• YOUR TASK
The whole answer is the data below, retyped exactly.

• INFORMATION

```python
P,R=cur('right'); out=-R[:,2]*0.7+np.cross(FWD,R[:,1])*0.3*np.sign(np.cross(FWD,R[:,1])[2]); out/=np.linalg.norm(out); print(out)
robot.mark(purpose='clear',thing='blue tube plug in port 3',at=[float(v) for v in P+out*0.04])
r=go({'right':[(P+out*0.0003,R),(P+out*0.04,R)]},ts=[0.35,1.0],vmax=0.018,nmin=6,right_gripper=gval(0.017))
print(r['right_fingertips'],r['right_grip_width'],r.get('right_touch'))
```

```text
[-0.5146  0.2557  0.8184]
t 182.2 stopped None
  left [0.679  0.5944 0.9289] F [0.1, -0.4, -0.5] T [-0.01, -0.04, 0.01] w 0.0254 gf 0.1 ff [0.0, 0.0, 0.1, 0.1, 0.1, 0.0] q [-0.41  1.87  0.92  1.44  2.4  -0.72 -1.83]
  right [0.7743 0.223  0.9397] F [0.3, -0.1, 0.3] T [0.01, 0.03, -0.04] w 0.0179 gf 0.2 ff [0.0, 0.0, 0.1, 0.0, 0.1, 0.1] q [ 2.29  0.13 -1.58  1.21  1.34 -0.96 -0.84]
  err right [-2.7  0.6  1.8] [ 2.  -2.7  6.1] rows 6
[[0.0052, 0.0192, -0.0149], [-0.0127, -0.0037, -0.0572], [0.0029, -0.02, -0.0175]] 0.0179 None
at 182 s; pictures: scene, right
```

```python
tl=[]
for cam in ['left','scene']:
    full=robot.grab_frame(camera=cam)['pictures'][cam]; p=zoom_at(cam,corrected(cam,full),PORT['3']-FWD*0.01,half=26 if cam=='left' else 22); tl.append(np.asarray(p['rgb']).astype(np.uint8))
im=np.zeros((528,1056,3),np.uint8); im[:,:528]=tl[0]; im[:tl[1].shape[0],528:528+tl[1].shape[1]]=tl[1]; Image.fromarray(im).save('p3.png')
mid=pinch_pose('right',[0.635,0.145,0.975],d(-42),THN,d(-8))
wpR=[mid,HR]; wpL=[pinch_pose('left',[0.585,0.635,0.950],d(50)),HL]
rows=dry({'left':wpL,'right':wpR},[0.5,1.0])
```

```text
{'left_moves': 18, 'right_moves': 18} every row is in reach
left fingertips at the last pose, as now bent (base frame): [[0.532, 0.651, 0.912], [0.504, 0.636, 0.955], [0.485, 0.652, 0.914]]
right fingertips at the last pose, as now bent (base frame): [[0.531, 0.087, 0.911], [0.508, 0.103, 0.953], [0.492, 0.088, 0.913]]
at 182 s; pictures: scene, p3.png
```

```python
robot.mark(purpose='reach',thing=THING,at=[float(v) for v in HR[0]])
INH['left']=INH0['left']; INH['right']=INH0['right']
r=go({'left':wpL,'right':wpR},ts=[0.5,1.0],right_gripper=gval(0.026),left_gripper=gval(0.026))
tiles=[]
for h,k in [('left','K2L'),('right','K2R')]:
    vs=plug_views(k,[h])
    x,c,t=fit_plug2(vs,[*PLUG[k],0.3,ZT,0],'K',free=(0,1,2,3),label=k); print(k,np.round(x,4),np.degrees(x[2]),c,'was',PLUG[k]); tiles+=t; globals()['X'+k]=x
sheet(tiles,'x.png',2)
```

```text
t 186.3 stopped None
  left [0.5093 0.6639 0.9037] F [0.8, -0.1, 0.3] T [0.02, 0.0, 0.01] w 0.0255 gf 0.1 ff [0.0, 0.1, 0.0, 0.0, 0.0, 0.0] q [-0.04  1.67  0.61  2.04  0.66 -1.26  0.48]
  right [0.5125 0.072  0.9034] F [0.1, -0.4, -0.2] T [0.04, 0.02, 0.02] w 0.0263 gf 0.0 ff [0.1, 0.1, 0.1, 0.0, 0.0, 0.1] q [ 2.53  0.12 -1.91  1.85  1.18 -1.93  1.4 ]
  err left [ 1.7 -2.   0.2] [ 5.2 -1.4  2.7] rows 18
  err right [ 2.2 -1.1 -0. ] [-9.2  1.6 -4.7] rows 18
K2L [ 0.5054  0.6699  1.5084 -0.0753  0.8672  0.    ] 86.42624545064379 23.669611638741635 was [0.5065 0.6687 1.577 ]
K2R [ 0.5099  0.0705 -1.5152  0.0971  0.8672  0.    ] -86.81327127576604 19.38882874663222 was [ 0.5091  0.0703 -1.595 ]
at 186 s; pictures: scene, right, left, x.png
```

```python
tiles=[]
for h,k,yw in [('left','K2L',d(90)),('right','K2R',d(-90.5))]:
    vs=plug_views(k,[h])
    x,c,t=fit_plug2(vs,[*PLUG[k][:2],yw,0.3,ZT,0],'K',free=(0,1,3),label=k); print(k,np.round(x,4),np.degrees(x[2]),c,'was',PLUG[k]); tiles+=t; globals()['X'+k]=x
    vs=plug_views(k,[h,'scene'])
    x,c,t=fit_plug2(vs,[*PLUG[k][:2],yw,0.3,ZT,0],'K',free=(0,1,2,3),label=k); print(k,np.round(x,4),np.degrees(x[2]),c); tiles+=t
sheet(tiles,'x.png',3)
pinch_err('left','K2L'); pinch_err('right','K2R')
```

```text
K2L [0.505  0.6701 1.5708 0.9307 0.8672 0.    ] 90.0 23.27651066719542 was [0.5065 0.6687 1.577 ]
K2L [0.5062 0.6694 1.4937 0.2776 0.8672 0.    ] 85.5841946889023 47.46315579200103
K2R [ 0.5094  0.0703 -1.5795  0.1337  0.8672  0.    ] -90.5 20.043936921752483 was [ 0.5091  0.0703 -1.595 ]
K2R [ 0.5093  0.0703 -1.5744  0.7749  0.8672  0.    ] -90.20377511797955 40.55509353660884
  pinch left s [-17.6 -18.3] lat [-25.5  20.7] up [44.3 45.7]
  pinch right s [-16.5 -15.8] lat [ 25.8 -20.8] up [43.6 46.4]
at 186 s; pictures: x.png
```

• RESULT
```python
P,R=cur('right'); out=-R[:,2]*0.7+np.cross(FWD,R[:,1])*0.3*np.sign(np.cross(FWD,R[:,1])[2]); out/=np.linalg.norm(out); print(out)
robot.mark(purpose='clear',thing='blue tube plug in port 3',at=[float(v) for v in P+out*0.04])
r=go({'right':[(P+out*0.0003,R),(P+out*0.04,R)]},ts=[0.35,1.0],vmax=0.018,nmin=6,right_gripper=gval(0.017))
print(r['right_fingertips'],r['right_grip_width'],r.get('right_touch'))
```

```text
[-0.5146  0.2557  0.8184]
t 182.2 stopped None
  left [0.679  0.5944 0.9289] F [0.1, -0.4, -0.5] T [-0.01, -0.04, 0.01] w 0.0254 gf 0.1 ff [0.0, 0.0, 0.1, 0.1, 0.1, 0.0] q [-0.41  1.87  0.92  1.44  2.4  -0.72 -1.83]
  right [0.7743 0.223  0.9397] F [0.3, -0.1, 0.3] T [0.01, 0.03, -0.04] w 0.0179 gf 0.2 ff [0.0, 0.0, 0.1, 0.0, 0.1, 0.1] q [ 2.29  0.13 -1.58  1.21  1.34 -0.96 -0.84]
  err right [-2.7  0.6  1.8] [ 2.  -2.7  6.1] rows 6
[[0.0052, 0.0192, -0.0149], [-0.0127, -0.0037, -0.0572], [0.0029, -0.02, -0.0175]] 0.0179 None
at 182 s; pictures: scene, right
```

```python
tl=[]
for cam in ['left','scene']:
    full=robot.grab_frame(camera=cam)['pictures'][cam]; p=zoom_at(cam,corrected(cam,full),PORT['3']-FWD*0.01,half=26 if cam=='left' else 22); tl.append(np.asarray(p['rgb']).astype(np.uint8))
im=np.zeros((528,1056,3),np.uint8); im[:,:528]=tl[0]; im[:tl[1].shape[0],528:528+tl[1].shape[1]]=tl[1]; Image.fromarray(im).save('p3.png')
mid=pinch_pose('right',[0.635,0.145,0.975],d(-42),THN,d(-8))
wpR=[mid,HR]; wpL=[pinch_pose('left',[0.585,0.635,0.950],d(50)),HL]
rows=dry({'left':wpL,'right':wpR},[0.5,1.0])
```

```text
{'left_moves': 18, 'right_moves': 18} every row is in reach
left fingertips at the last pose, as now bent (base frame): [[0.532, 0.651, 0.912], [0.504, 0.636, 0.955], [0.485, 0.652, 0.914]]
right fingertips at the last pose, as now bent (base frame): [[0.531, 0.087, 0.911], [0.508, 0.103, 0.953], [0.492, 0.088, 0.913]]
at 182 s; pictures: scene, p3.png
```

```python
robot.mark(purpose='reach',thing=THING,at=[float(v) for v in HR[0]])
INH['left']=INH0['left']; INH['right']=INH0['right']
r=go({'left':wpL,'right':wpR},ts=[0.5,1.0],right_gripper=gval(0.026),left_gripper=gval(0.026))
tiles=[]
for h,k in [('left','K2L'),('right','K2R')]:
    vs=plug_views(k,[h])
    x,c,t=fit_plug2(vs,[*PLUG[k],0.3,ZT,0],'K',free=(0,1,2,3),label=k); print(k,np.round(x,4),np.degrees(x[2]),c,'was',PLUG[k]); tiles+=t; globals()['X'+k]=x
sheet(tiles,'x.png',2)
```

```text
t 186.3 stopped None
  left [0.5093 0.6639 0.9037] F [0.8, -0.1, 0.3] T [0.02, 0.0, 0.01] w 0.0255 gf 0.1 ff [0.0, 0.1, 0.0, 0.0, 0.0, 0.0] q [-0.04  1.67  0.61  2.04  0.66 -1.26  0.48]
  right [0.5125 0.072  0.9034] F [0.1, -0.4, -0.2] T [0.04, 0.02, 0.02] w 0.0263 gf 0.0 ff [0.1, 0.1, 0.1, 0.0, 0.0, 0.1] q [ 2.53  0.12 -1.91  1.85  1.18 -1.93  1.4 ]
  err left [ 1.7 -2.   0.2] [ 5.2 -1.4  2.7] rows 18
  err right [ 2.2 -1.1 -0. ] [-9.2  1.6 -4.7] rows 18
K2L [ 0.5054  0.6699  1.5084 -0.0753  0.8672  0.    ] 86.42624545064379 23.669611638741635 was [0.5065 0.6687 1.577 ]
K2R [ 0.5099  0.0705 -1.5152  0.0971  0.8672  0.    ] -86.81327127576604 19.38882874663222 was [ 0.5091  0.0703 -1.595 ]
at 186 s; pictures: scene, right, left, x.png
```

```python
tiles=[]
for h,k,yw in [('left','K2L',d(90)),('right','K2R',d(-90.5))]:
    vs=plug_views(k,[h])
    x,c,t=fit_plug2(vs,[*PLUG[k][:2],yw,0.3,ZT,0],'K',free=(0,1,3),label=k); print(k,np.round(x,4),np.degrees(x[2]),c,'was',PLUG[k]); tiles+=t; globals()['X'+k]=x
    vs=plug_views(k,[h,'scene'])
    x,c,t=fit_plug2(vs,[*PLUG[k][:2],yw,0.3,ZT,0],'K',free=(0,1,2,3),label=k); print(k,np.round(x,4),np.degrees(x[2]),c); tiles+=t
sheet(tiles,'x.png',3)
pinch_err('left','K2L'); pinch_err('right','K2R')
```

```text
K2L [0.505  0.6701 1.5708 0.9307 0.8672 0.    ] 90.0 23.27651066719542 was [0.5065 0.6687 1.577 ]
K2L [0.5062 0.6694 1.4937 0.2776 0.8672 0.    ] 85.5841946889023 47.46315579200103
K2R [ 0.5094  0.0703 -1.5795  0.1337  0.8672  0.    ] -90.5 20.043936921752483 was [ 0.5091  0.0703 -1.595 ]
K2R [ 0.5093  0.0703 -1.5744  0.7749  0.8672  0.    ] -90.20377511797955 40.55509353660884
  pinch left s [-17.6 -18.3] lat [-25.5  20.7] up [44.3 45.7]
  pinch right s [-16.5 -15.8] lat [ 25.8 -20.8] up [43.6 46.4]
at 186 s; pictures: x.png
```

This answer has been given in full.